El mes de octubre llega cargado de partidos y de exámenes para el Valencia Mestalla. La situación no es nada sencilla, pues el filial blanquinegro es colista del grupo 3 de la Segunda Federación con tan solo un punto de los doce que se han puesto en liza. Las derrotas ante Reus (1-3), Barbastro (2-1), Atlético Baleares (0-2) y el empate de la primera jornada ante el Deportivo Alcoyano (2-2) hacen que las alarmas en el club che estén encendidas.
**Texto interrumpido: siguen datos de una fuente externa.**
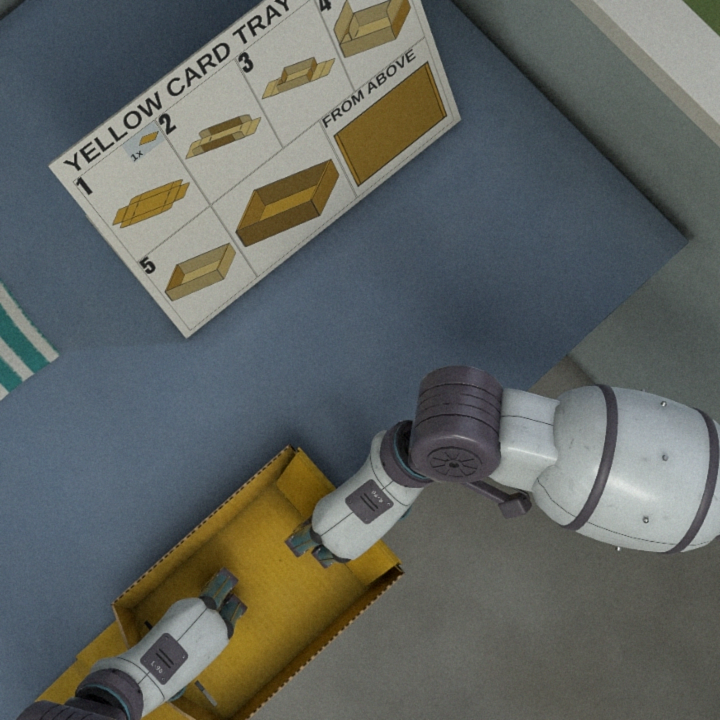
Que las alarmas estén encendidas no implica que se vaya a tomar una decisión de manera inmediata o inminente, pero sí que significa un aviso a navegantes para lo que viene. La realidad es que la plantilla del filial es joven, prácticamente en su totalidad sub23 y con tan solo 10 jugadores que conozcan la categoría y al equipo del año pasado. Pero el principal asterisco alarmante es la sensación que transmite el equipo sobre el verde, que no es buena y que está lejos de dar la sensación de estar seguros de lo que se hace. El equipo corre, se entrega, lucha y pelea, pero no es suficiente para evitar llevar 9 goles en contra en tan solo 4 partidos. Y eso, también pone el foco en el entrenador.
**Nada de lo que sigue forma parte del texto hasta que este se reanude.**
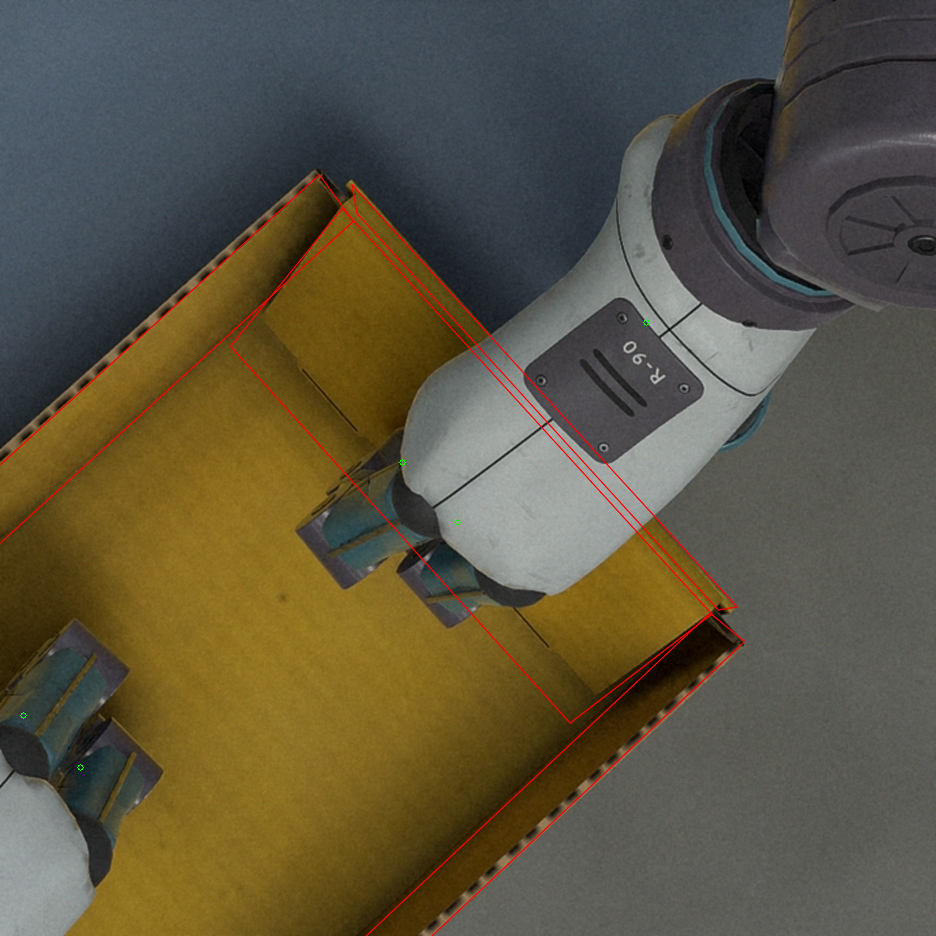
Ante la atenta mirada de la plana mayor del Valencia CF primer equipo (Corona, Ron Gourlay, Voro González y Carlos Corberán) cayó derrotado por 1-3 el pasado domingo el Valencia Mestalla. Un partido espeso, en el que las directrices y cambios desde el banquillo a penas parecieron influir en el juego, y eso preocupa. Con Miguel Ángel Angulo en el centro de la diana de críticas, el club y el vestuario han reforzado su postura esta semana donde se ha producido una reunión entre los capitanes y una comida de equipo. La plantilla está con el entrenador y confía en que en este mes de octubre se puedan ver resultados muy diferentes. Como es lógico, el club estudia minuciosa y directamente la situación para tener soluciones en un banquillo donde el pasado mes de abril se renovó a Angulo hasta 2027. Eso sí, con una cláusula liberatoria que permitiría al entrenador salir en caso de recibir una oferta de un club de categoría superior.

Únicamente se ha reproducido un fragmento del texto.